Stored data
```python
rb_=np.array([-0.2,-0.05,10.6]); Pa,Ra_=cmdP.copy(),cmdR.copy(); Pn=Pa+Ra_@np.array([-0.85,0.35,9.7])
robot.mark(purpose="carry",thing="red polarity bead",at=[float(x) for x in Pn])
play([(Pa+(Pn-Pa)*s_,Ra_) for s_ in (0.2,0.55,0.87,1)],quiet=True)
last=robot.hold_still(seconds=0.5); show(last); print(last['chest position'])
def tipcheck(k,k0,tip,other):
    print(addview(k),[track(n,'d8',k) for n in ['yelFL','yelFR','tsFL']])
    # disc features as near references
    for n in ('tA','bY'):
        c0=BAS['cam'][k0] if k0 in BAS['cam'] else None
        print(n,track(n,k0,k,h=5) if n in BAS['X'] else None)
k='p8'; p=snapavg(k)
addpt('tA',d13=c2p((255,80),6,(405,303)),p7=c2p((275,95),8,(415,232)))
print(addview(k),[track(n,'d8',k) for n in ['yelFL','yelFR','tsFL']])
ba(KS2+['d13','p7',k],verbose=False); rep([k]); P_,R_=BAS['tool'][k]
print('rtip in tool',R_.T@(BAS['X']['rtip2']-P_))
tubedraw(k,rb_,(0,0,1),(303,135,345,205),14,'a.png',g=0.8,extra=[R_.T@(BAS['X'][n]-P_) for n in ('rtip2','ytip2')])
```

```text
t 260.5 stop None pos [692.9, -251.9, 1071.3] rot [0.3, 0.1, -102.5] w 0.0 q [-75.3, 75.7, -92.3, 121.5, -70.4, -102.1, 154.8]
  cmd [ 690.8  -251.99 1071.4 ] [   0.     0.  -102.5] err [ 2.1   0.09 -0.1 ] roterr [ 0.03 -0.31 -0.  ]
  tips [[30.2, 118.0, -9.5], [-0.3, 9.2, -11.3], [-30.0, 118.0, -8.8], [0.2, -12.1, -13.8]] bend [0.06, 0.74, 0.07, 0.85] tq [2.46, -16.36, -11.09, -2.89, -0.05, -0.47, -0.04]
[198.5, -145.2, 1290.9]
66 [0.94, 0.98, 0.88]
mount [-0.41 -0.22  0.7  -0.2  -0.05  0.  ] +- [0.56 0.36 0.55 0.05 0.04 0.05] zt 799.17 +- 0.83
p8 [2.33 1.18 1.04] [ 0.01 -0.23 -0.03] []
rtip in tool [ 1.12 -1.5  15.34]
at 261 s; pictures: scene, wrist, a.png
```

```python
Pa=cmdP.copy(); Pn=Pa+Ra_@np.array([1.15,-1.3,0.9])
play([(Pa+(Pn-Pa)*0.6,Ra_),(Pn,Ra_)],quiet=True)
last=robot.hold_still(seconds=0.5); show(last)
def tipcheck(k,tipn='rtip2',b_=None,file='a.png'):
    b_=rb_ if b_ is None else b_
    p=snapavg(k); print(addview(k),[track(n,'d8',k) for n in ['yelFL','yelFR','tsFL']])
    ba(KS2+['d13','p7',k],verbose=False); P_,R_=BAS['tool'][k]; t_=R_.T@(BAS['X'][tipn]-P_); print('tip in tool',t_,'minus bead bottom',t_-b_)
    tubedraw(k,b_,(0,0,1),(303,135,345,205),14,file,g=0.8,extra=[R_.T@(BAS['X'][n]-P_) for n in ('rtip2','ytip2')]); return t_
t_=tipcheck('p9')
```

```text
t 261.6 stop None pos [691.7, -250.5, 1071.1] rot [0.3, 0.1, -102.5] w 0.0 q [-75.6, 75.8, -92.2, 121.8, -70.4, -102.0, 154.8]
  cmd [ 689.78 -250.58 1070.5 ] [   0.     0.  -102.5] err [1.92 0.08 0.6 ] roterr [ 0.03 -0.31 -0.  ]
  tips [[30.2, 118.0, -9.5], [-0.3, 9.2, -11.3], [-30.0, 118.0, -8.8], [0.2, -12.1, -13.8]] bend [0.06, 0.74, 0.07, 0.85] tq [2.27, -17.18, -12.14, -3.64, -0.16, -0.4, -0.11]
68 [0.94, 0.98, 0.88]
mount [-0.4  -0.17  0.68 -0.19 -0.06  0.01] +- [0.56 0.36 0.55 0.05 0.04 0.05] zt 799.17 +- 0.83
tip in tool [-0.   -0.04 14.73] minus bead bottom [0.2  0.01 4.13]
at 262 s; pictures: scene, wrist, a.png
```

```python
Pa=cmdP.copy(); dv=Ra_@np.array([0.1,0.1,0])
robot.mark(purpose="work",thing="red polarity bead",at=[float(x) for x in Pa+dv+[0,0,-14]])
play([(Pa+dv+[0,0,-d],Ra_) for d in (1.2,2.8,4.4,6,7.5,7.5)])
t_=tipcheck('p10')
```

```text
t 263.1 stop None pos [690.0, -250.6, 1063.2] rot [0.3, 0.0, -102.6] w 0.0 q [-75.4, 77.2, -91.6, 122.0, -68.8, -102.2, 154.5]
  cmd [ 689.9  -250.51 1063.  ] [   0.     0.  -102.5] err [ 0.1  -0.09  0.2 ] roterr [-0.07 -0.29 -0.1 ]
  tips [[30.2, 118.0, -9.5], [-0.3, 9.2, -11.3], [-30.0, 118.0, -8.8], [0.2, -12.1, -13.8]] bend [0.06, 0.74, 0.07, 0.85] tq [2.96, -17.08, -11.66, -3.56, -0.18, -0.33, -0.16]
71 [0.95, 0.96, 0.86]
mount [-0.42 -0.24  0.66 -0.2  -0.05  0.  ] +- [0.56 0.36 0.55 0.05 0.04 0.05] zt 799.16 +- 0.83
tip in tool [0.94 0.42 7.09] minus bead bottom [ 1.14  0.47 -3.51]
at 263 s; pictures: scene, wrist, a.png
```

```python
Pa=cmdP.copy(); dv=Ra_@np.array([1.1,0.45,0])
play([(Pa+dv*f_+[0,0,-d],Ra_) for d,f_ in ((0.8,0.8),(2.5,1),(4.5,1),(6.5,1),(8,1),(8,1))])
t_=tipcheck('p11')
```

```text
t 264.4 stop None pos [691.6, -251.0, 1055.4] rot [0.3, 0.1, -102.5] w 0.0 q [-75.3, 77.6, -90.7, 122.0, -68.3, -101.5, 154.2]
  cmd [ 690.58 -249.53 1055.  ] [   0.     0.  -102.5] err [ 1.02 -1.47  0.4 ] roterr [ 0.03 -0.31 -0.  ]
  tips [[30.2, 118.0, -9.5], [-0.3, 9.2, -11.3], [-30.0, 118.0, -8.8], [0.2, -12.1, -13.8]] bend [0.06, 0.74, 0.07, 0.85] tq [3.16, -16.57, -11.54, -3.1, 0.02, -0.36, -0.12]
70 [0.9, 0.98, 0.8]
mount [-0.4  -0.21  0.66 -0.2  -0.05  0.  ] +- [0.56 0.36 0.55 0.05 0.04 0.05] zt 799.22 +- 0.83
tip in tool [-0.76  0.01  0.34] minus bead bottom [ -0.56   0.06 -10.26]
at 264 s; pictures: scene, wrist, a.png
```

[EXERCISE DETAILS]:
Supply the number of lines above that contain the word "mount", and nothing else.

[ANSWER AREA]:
4